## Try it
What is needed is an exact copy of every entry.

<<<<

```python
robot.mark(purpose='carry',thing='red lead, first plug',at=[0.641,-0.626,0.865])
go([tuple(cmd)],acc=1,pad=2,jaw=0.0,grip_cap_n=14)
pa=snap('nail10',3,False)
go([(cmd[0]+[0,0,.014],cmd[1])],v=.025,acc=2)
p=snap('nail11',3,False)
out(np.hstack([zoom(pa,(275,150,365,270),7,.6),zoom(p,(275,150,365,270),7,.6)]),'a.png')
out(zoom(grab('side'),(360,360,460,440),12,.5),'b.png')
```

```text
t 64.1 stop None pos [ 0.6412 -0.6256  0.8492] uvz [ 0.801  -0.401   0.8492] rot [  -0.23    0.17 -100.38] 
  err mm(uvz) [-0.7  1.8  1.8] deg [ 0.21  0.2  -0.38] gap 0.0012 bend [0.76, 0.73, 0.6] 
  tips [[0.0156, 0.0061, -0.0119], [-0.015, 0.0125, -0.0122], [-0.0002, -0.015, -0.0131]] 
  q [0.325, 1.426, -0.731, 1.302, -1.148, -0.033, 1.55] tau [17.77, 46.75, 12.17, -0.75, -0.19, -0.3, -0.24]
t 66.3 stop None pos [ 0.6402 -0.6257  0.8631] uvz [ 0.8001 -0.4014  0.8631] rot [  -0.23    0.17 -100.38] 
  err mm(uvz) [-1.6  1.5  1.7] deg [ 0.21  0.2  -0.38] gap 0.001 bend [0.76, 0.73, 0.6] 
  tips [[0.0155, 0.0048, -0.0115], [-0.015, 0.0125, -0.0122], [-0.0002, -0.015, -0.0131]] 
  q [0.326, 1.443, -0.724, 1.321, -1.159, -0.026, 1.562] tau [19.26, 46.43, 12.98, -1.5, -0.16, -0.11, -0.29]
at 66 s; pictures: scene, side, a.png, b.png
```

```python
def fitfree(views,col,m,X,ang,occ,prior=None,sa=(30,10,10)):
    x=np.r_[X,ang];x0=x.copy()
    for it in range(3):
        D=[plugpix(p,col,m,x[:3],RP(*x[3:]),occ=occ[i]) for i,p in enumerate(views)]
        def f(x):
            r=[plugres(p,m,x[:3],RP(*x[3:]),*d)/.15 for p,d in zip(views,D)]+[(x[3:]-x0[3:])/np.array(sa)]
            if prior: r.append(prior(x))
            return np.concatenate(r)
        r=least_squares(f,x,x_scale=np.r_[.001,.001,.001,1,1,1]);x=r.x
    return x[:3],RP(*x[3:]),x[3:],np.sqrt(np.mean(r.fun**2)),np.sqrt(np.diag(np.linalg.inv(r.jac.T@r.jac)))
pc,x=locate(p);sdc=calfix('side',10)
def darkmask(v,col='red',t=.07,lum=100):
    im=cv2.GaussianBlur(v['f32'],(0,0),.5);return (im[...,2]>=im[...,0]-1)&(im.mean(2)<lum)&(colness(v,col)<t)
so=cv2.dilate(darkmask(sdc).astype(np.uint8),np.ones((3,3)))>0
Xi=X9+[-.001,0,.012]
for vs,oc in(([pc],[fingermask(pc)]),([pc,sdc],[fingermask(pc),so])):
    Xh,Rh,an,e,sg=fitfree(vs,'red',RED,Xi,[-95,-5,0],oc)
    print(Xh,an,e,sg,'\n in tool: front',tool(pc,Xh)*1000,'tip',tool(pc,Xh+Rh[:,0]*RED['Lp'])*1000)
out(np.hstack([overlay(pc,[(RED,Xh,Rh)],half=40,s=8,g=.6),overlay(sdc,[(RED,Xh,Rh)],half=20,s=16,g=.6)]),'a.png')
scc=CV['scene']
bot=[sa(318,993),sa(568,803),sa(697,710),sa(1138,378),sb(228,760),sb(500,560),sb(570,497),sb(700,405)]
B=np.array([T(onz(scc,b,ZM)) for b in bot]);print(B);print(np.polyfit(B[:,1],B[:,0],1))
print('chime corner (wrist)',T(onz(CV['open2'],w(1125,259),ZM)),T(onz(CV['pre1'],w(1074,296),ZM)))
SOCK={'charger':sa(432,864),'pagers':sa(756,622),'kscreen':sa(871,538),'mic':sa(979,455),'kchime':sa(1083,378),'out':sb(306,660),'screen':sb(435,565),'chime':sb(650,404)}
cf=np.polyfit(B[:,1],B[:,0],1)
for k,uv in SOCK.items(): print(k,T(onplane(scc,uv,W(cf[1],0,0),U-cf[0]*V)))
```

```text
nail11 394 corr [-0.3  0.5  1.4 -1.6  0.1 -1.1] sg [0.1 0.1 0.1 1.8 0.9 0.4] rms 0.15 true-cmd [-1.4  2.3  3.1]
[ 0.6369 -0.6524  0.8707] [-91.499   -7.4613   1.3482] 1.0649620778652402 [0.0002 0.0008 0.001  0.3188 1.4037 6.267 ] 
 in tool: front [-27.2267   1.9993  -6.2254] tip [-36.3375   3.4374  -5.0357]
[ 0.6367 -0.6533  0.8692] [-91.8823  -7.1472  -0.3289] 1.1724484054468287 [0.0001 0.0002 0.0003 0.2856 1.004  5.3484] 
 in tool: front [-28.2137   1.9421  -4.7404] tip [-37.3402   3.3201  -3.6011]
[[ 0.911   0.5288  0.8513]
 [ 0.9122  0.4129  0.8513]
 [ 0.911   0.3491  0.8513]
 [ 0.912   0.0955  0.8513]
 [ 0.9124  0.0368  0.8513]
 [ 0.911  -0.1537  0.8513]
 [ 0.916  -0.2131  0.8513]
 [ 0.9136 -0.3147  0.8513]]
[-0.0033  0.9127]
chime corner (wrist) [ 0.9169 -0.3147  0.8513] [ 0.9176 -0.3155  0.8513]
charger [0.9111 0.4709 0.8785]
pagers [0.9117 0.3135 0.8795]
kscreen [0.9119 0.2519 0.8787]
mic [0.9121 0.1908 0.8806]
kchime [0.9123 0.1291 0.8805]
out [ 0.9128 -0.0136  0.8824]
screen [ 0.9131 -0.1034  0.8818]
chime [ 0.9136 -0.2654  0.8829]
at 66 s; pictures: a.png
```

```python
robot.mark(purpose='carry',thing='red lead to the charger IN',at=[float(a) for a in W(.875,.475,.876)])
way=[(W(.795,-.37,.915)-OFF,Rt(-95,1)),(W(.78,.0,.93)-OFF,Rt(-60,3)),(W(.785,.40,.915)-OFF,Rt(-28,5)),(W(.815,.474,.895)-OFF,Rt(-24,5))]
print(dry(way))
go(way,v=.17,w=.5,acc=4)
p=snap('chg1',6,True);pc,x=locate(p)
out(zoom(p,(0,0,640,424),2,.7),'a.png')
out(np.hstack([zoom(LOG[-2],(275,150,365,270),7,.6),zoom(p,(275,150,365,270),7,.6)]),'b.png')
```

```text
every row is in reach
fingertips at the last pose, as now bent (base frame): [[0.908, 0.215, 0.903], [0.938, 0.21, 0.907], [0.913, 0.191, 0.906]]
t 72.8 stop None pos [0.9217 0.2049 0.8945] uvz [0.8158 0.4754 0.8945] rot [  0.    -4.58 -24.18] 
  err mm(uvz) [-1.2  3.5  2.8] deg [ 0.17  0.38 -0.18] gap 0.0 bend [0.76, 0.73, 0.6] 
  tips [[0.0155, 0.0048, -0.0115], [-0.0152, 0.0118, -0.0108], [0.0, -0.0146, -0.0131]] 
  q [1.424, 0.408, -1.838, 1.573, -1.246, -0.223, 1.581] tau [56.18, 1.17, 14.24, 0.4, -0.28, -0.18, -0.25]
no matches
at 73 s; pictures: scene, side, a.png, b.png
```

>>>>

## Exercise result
```python
robot.mark(purpose='carry',thing='red lead, first plug',at=[0.641,-0.626,0.865])
go([tuple(cmd)],acc=1,pad=2,jaw=0.0,grip_cap_n=14)
pa=snap('nail10',3,False)
go([(cmd[0]+[0,0,.014],cmd[1])],v=.025,acc=2)
p=snap('nail11',3,False)
out(np.hstack([zoom(pa,(275,150,365,270),7,.6),zoom(p,(275,150,365,270),7,.6)]),'a.png')
out(zoom(grab('side'),(360,360,460,440),12,.5),'b.png')
```

```text
t 64.1 stop None pos [ 0.6412 -0.6256  0.8492] uvz [ 0.801  -0.401   0.8492] rot [  -0.23    0.17 -100.38] 
  err mm(uvz) [-0.7  1.8  1.8] deg [ 0.21  0.2  -0.38] gap 0.0012 bend [0.76, 0.73, 0.6] 
  tips [[0.0156, 0.0061, -0.0119], [-0.015, 0.0125, -0.0122], [-0.0002, -0.015, -0.0131]] 
  q [0.325, 1.426, -0.731, 1.302, -1.148, -0.033, 1.55] tau [17.77, 46.75, 12.17, -0.75, -0.19, -0.3, -0.24]
t 66.3 stop None pos [ 0.6402 -0.6257  0.8631] uvz [ 0.8001 -0.4014  0.8631] rot [  -0.23    0.17 -100.38] 
  err mm(uvz) [-1.6  1.5  1.7] deg [ 0.21  0.2  -0.38] gap 0.001 bend [0.76, 0.73, 0.6] 
  tips [[0.0155, 0.0048, -0.0115], [-0.015, 0.0125, -0.0122], [-0.0002, -0.015, -0.0131]] 
  q [0.326, 1.443, -0.724, 1.321, -1.159, -0.026, 1.562] tau [19.26, 46.43, 12.98, -1.5, -0.16, -0.11, -0.29]
at 66 s; pictures: scene, side, a.png, b.png
```

```python
def fitfree(views,col,m,X,ang,occ,prior=None,sa=(30,10,10)):
    x=np.r_[X,ang];x0=x.copy()
    for it in range(3):
        D=[plugpix(p,col,m,x[:3],RP(*x[3:]),occ=occ[i]) for i,p in enumerate(views)]
        def f(x):
            r=[plugres(p,m,x[:3],RP(*x[3:]),*d)/.15 for p,d in zip(views,D)]+[(x[3:]-x0[3:])/np.array(sa)]
            if prior: r.append(prior(x))
            return np.concatenate(r)
        r=least_squares(f,x,x_scale=np.r_[.001,.001,.001,1,1,1]);x=r.x
    return x[:3],RP(*x[3:]),x[3:],np.sqrt(np.mean(r.fun**2)),np.sqrt(np.diag(np.linalg.inv(r.jac.T@r.jac)))
pc,x=locate(p);sdc=calfix('side',10)
def darkmask(v,col='red',t=.07,lum=100):
    im=cv2.GaussianBlur(v['f32'],(0,0),.5);return (im[...,2]>=im[...,0]-1)&(im.mean(2)<lum)&(colness(v,col)<t)
so=cv2.dilate(darkmask(sdc).astype(np.uint8),np.ones((3,3)))>0
Xi=X9+[-.001,0,.012]
for vs,oc in(([pc],[fingermask(pc)]),([pc,sdc],[fingermask(pc),so])):
    Xh,Rh,an,e,sg=fitfree(vs,'red',RED,Xi,[-95,-5,0],oc)
    print(Xh,an,e,sg,'\n in tool: front',tool(pc,Xh)*1000,'tip',tool(pc,Xh+Rh[:,0]*RED['Lp'])*1000)
out(np.hstack([overlay(pc,[(RED,Xh,Rh)],half=40,s=8,g=.6),overlay(sdc,[(RED,Xh,Rh)],half=20,s=16,g=.6)]),'a.png')
scc=CV['scene']
bot=[sa(318,993),sa(568,803),sa(697,710),sa(1138,378),sb(228,760),sb(500,560),sb(570,497),sb(700,405)]
B=np.array([T(onz(scc,b,ZM)) for b in bot]);print(B);print(np.polyfit(B[:,1],B[:,0],1))
print('chime corner (wrist)',T(onz(CV['open2'],w(1125,259),ZM)),T(onz(CV['pre1'],w(1074,296),ZM)))
SOCK={'charger':sa(432,864),'pagers':sa(756,622),'kscreen':sa(871,538),'mic':sa(979,455),'kchime':sa(1083,378),'out':sb(306,660),'screen':sb(435,565),'chime':sb(650,404)}
cf=np.polyfit(B[:,1],B[:,0],1)
for k,uv in SOCK.items(): print(k,T(onplane(scc,uv,W(cf[1],0,0),U-cf[0]*V)))
```

```text
nail11 394 corr [-0.3  0.5  1.4 -1.6  0.1 -1.1] sg [0.1 0.1 0.1 1.8 0.9 0.4] rms 0.15 true-cmd [-1.4  2.3  3.1]
[ 0.6369 -0.6524  0.8707] [-91.499   -7.4613   1.3482] 1.0649620778652402 [0.0002 0.0008 0.001  0.3188 1.4037 6.267 ] 
 in tool: front [-27.2267   1.9993  -6.2254] tip [-36.3375   3.4374  -5.0357]
[ 0.6367 -0.6533  0.8692] [-91.8823  -7.1472  -0.3289] 1.1724484054468287 [0.0001 0.0002 0.0003 0.2856 1.004  5.3484] 
 in tool: front [-28.2137   1.9421  -4.7404] tip [-37.3402   3.3201  -3.6011]
[[ 0.911   0.5288  0.8513]
 [ 0.9122  0.4129  0.8513]
 [ 0.911   0.3491  0.8513]
 [ 0.912   0.0955  0.8513]
 [ 0.9124  0.0368  0.8513]
 [ 0.911  -0.1537  0.8513]
 [ 0.916  -0.2131  0.8513]
 [ 0.9136 -0.3147  0.8513]]
[-0.0033  0.9127]
chime corner (wrist) [ 0.9169 -0.3147  0.8513] [ 0.9176 -0.3155  0.8513]
charger [0.9111 0.4709 0.8785]
pagers [0.9117 0.3135 0.8795]
kscreen [0.9119 0.2519 0.8787]
mic [0.9121 0.1908 0.8806]
kchime [0.9123 0.1291 0.8805]
out [ 0.9128 -0.0136  0.8824]
screen [ 0.9131 -0.1034  0.8818]
chime [ 0.9136 -0.2654  0.8829]
at 66 s; pictures: a.png
```

```python
robot.mark(purpose='carry',thing='red lead to the charger IN',at=[float(a) for a in W(.875,.475,.876)])
way=[(W(.795,-.37,.915)-OFF,Rt(-95,1)),(W(.78,.0,.93)-OFF,Rt(-60,3)),(W(.785,.40,.915)-OFF,Rt(-28,5)),(W(.815,.474,.895)-OFF,Rt(-24,5))]
print(dry(way))
go(way,v=.17,w=.5,acc=4)
p=snap('chg1',6,True);pc,x=locate(p)
out(zoom(p,(0,0,640,424),2,.7),'a.png')
out(np.hstack([zoom(LOG[-2],(275,150,365,270),7,.6),zoom(p,(275,150,365,270),7,.6)]),'b.png')
```

```text
every row is in reach
fingertips at the last pose, as now bent (base frame): [[0.908, 0.215, 0.903], [0.938, 0.21, 0.907], [0.913, 0.191, 0.906]]
t 72.8 stop None pos [0.9217 0.2049 0.8945] uvz [0.8158 0.4754 0.8945] rot [  0.    -4.58 -24.18] 
  err mm(uvz) [-1.2  3.5  2.8] deg [ 0.17  0.38 -0.18] gap 0.0 bend [0.76, 0.73, 0.6] 
  tips [[0.0155, 0.0048, -0.0115], [-0.0152, 0.0118, -0.0108], [0.0, -0.0146, -0.0131]] 
  q [1.424, 0.408, -1.838, 1.573, -1.246, -0.223, 1.581] tau [56.18, 1.17, 14.24, 0.4, -0.28, -0.18, -0.25]
no matches
at 73 s; pictures: scene, side, a.png, b.png
```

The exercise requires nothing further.